Not this year. It was so refreshing to see the arts appreciated by brands and activated for what they can be – truly creative platforms on which to talk to an intelligent and passionate audience.

One reason for this is that brands are embracing digital technology and social media to engage audiences. Arts sponsorships often suffer in the numbers game. It used to be the case that a theatre could only sell all its seats once – not any more. Social media, streaming and live broadcasts have opened up fantastic opportunities for audience reach.

I loved Samsung and the Royal Shakespeare Company’s creativity – it used rap star Professor Green to play with Shakespearian language in a virtual reality app and series of YouTube films alongside a schools programme.

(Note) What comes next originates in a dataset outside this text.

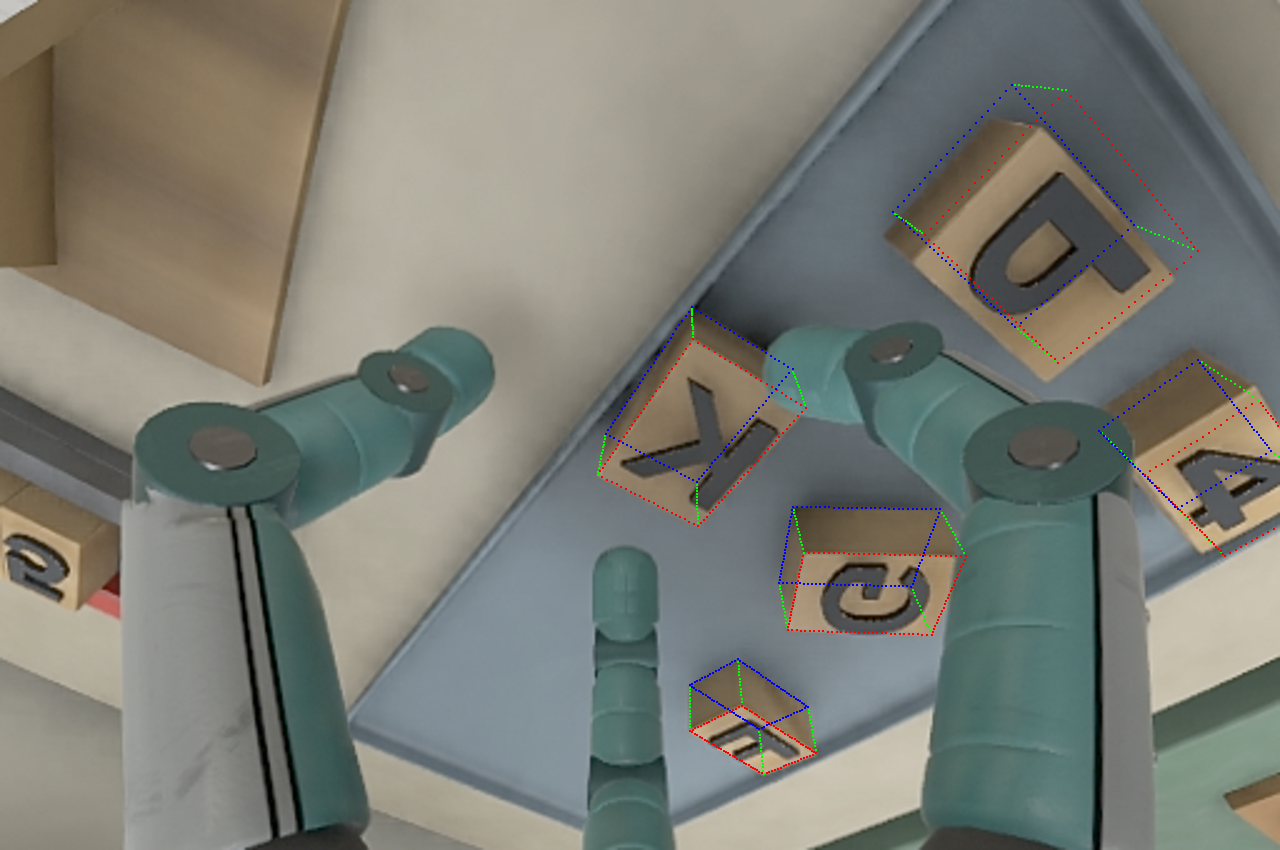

But it couldn’t beat Swarovski’s sponsorship of Savage Beauty which was a masterclass in fit and integration. Lee McQueen had used Swarovski crystals and bespoke materials in his collections since 1999 and Swarovski opened up their archive providing 30 stellar pieces.

They also worked hard to activate the sponsorship promoting craftsmanship, innovation and technology through a student competition with Central St Martins, periscope broadcasts and interactive Blippar content promoted via fold-out limited edition Nick Knight posters. They followed through in store and on line with films and supporting content, really engaged the fashion media and even managed to get the V&A shop to sell their crystal.

Wonderful to see the collaborative attitude and inspirational approach of the designer carried through to the partnership itself. Well done everyone involved.